En junio nos dijeron en el trabajo que estaríamos ausentes por un brote de gripe aviar. Me fui a Hermosillo a pasar esos días con mi nuevo novio, toda una semana, lo cual fue el inicio de una tortura que no quise ver, porque sentía que estaba enamorada, porque me hicieron creer que me querían, porque no me veía en el mundo sola y ya tenía el corazón roto porque mis hijos no querían estar conmigo. En esa relación había muchas señales, el tampoco era el indicado.
El venía de un matrimonio con infidelidades por parte de la mamá de sus hijos, me la describió como la mujer más puta de la historia. Los hijos menores ni siquiera eran suyos. Y mi débil y compasivo corazón no se resistió más que a tener pena por el y creer en sus palabras, construyendole una falsa imágen de hombre bueno.
A los meses me quedé sin empleo y una tarde fui a imprimir mi currículum, tenía urgencia de empezar de inmediato, no podía quedarme sin trabajar. Escuché que la dueña del lugar necesitaba a alguien, así que tomé uno de los currículos y se lo entregué, le dije que estaa a la órden y podía empezar de inmediato. Sin más, esa tarde ya tenía trabajo. No estaba muy contenta, pero era lo que había, tenía acceso a internet todo el día y había momentos donde no se paraba una sola mosca, así que me sentaba bien por el momento.
Todavía tenía tres materias pendientes, sin embargo no podía pagarlas, el sueldo que tenía en aquel cyber café, no era lo mejor, apenas alcanzaba para lo necesario. Pero era feliz, de pronto Mary volvía a la casa, intenté retenerla muchas veces.
El 17 de diciembre nos llamaron, mi mamá se había desmayado, la habían llevado al hospital. Había sufrido un infarto. Mi papá se hizo cargo de ella todos esos días en el hospital, cada tercer día ibamos las niñas y yo a visitarla, al parecer iba evolucionando bien, pasamos la Navidad visitándola, no recuerdo si celebramos en casa, no recuerdo mucho de esos días, solo que yo iba a trabajar, solo que la rutina se hacía más pesada por tener a mi mamá interna.
La mañana del lunes 28 de diciembre, con un alta ya preprogramada, nos llamaron para informarnos que había fallecido.
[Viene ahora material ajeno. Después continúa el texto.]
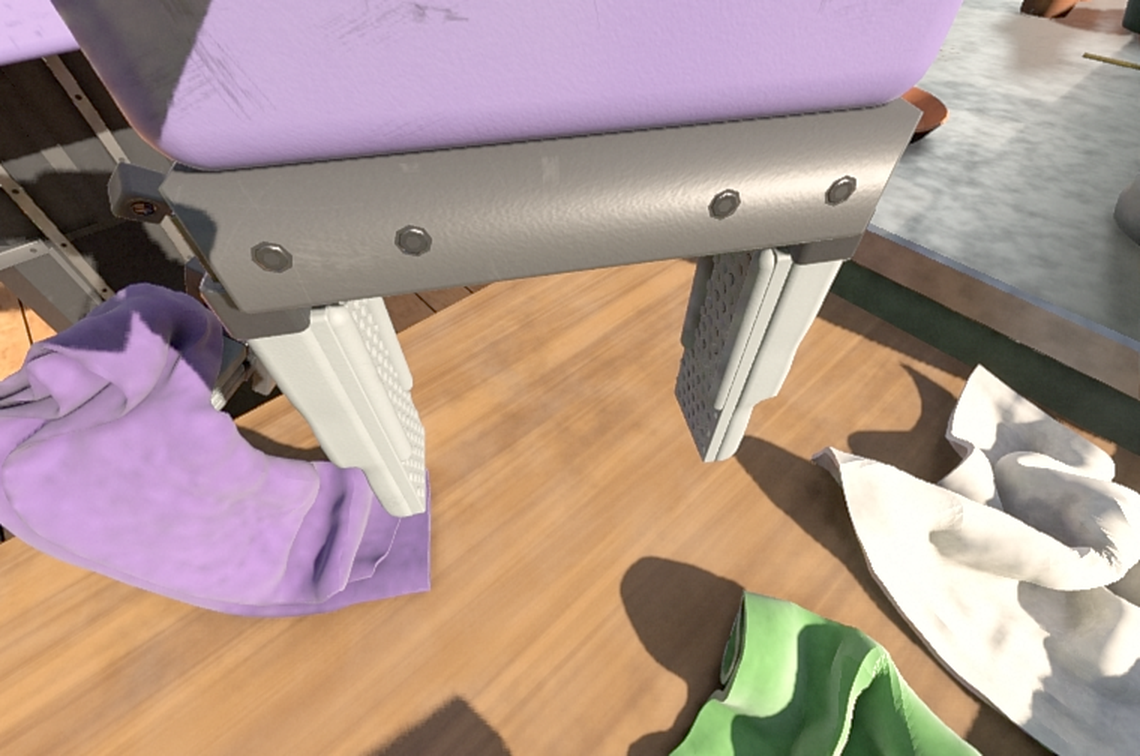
Fue una noticia impactante, pues esperabamos ir por ella ese día, ya habíamos platicado incluso de llevarla con nosotros si era necesario. Hubo una misa, un entierro por demás solemne, nadie le llevó flores, a penas y mi papá cortó unas bugambilias, porque no había dinero ni para eso.
Me dolió, claro, bastante. No ha habído desde entonces un solo día que deje de pensar en mi madre, de lamentar que no estuve con ella su último día, de pensar hoy en todo lo que ha cambiado mi vida, en lo que he podido construír y a ella no le tocó ver, que no pude darle nada. Pero tambén fue un descanso para mi, un descanso emocional, sus enfermedades mal atendidas apagaron su vida en vida hasta llevarla a la muerte, ese 28 de diciembre de 2009.
No se ni como se me ocurrió, pero nos fuimos a Hermosillo mis niñas y yo a pasar los primeros días del año con mi novio, se que ellas desde el inicio se dieron cuenta que no era el indicado, pero respetaron por sobretodo lo que yo pensaba y sentía.
Continué trabajando, buscando la manera de terminar la universidad. Seguíamos viviendo en la casa de mi tía, hasta que n día me propuse ir a la casa de mis papás, compré todo para limpiarla, había la oportunidad de irnos nuevamente ahí, pero mi papá no quería, a el le daba tristeza, le daba quizás vergüenza de volver ahí, donde tantos malos momentos vivímos.
Regresé a los días, todo lo que había comprado me lo habían robado, alguien entró a la casa, los espejos estaban estrellados, las televisiones, no había signos de que las puertas hubieran sido abiertas. Había sido el progenitor y su nueva pareja, me lo dijo una vecina. ¿Por qué? Nunca he entendido. Acordamos que quizás era mejor vender la casa, fue mi propuesta, mi papá aceptó, el no tenía voluntad para hacer nada por su casa. Así que sin más puse un anuncio de venta y fue la última vez que fui a esa casa.